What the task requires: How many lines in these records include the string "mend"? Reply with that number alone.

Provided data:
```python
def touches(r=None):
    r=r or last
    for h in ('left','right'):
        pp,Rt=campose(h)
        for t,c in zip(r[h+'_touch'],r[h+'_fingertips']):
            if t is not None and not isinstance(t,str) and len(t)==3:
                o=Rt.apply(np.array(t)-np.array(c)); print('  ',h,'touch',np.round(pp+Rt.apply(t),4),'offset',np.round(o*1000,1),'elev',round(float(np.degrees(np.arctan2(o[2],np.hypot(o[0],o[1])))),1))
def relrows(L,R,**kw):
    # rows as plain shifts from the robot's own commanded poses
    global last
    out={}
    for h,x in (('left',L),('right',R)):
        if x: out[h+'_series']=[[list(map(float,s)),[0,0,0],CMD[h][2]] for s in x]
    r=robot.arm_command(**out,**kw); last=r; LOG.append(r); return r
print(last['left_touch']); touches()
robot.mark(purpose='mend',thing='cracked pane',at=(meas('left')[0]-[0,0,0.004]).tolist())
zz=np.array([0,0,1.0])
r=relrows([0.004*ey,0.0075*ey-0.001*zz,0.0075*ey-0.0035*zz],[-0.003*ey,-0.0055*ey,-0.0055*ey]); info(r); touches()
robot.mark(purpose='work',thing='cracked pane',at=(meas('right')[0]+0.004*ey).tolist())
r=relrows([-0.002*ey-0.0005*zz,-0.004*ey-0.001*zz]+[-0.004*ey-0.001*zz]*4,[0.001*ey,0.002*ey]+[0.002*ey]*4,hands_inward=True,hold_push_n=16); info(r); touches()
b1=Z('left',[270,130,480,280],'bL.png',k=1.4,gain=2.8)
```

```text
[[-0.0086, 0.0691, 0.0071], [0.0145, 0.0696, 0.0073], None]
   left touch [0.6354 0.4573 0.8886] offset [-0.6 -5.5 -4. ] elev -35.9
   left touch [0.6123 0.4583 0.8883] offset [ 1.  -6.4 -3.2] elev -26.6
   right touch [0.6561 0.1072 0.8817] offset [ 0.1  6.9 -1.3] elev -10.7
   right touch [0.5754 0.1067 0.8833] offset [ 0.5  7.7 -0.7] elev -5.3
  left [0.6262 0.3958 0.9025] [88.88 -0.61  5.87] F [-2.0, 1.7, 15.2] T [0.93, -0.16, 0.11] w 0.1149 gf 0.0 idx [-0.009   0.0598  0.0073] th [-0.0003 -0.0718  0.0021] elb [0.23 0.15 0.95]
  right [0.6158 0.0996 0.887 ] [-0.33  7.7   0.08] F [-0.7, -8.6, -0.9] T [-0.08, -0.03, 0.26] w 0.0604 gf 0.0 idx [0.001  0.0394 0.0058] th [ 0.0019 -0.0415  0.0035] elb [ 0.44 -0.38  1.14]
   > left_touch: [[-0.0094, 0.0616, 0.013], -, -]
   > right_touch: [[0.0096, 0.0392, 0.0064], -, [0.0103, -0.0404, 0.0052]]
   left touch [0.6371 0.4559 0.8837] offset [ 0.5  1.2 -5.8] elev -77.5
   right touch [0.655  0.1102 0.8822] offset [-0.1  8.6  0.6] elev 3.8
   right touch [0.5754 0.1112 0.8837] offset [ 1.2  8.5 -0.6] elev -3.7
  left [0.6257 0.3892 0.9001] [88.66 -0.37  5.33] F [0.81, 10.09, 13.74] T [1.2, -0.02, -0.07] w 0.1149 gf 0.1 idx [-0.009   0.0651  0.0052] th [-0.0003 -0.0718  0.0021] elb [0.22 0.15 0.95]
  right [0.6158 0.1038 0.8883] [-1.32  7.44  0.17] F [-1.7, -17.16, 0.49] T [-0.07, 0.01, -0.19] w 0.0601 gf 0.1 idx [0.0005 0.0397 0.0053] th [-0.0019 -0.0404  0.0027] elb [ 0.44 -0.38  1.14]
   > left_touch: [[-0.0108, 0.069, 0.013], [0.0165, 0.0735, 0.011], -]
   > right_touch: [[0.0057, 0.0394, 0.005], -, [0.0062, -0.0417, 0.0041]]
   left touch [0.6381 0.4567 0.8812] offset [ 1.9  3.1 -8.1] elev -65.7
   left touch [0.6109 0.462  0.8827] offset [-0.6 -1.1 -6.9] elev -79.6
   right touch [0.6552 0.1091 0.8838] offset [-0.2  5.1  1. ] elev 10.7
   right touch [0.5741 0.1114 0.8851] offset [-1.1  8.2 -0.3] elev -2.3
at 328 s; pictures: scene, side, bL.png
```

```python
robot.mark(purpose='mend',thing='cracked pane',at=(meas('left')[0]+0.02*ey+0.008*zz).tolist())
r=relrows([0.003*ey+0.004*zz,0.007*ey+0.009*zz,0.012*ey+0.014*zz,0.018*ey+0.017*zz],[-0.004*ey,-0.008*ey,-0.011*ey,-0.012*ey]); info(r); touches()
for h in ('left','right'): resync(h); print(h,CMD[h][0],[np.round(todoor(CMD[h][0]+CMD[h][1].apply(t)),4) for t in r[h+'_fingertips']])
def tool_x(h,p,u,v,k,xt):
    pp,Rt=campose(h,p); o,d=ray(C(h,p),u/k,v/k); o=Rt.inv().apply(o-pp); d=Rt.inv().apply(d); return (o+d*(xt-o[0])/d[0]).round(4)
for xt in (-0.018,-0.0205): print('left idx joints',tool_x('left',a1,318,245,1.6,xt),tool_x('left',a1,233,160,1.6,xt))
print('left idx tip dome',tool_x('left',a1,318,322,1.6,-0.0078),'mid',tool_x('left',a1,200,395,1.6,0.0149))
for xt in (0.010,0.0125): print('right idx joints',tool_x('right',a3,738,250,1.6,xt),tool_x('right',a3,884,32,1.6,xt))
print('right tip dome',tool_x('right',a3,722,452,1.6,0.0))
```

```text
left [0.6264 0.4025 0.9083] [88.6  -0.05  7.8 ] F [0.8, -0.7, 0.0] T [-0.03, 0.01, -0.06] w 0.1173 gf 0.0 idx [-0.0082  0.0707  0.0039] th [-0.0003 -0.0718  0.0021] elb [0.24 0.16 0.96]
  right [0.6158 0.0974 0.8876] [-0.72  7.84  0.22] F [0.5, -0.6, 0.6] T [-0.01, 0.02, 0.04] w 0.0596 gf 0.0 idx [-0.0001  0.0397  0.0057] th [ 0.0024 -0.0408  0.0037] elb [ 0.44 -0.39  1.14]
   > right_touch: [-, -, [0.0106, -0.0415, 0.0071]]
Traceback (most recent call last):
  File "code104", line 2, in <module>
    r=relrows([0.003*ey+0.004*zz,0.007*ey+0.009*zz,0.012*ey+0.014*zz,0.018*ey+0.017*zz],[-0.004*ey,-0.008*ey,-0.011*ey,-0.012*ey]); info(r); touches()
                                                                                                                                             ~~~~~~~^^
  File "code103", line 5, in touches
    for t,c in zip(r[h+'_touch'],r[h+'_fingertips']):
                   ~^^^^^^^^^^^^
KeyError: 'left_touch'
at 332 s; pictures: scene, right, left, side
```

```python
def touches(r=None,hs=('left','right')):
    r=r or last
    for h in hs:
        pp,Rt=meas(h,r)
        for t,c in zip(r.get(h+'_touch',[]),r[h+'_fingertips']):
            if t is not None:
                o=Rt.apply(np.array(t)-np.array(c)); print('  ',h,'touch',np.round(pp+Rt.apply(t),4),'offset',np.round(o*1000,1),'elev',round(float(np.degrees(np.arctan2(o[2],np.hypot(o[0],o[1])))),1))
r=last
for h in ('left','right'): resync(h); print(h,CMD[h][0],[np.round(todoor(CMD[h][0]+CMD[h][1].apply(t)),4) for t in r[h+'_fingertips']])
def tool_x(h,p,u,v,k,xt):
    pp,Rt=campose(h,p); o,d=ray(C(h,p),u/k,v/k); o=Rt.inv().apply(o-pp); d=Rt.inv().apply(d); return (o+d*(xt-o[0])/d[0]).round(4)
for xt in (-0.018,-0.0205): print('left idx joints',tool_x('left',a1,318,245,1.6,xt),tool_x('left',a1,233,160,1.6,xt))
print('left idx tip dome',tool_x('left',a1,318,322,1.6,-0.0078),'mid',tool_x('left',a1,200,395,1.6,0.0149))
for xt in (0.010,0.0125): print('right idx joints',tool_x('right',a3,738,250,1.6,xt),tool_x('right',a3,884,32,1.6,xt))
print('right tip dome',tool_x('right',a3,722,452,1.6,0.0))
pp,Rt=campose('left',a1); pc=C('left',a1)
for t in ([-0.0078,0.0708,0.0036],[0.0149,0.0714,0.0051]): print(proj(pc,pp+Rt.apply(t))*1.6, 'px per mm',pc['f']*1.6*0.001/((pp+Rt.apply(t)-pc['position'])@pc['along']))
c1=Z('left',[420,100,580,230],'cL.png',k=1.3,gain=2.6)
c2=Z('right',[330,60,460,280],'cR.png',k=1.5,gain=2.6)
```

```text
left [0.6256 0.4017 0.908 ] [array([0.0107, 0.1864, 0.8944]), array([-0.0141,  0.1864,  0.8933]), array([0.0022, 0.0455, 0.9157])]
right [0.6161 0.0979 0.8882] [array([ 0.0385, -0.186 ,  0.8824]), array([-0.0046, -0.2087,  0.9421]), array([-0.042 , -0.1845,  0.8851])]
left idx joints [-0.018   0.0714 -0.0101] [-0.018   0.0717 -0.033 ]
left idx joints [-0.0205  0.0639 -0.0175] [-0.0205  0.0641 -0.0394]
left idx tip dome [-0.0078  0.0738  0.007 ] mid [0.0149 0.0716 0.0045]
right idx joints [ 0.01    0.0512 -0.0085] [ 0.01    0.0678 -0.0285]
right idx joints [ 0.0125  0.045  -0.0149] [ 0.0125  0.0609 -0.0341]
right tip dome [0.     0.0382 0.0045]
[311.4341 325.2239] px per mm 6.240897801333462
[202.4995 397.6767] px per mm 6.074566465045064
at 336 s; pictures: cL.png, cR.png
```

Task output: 2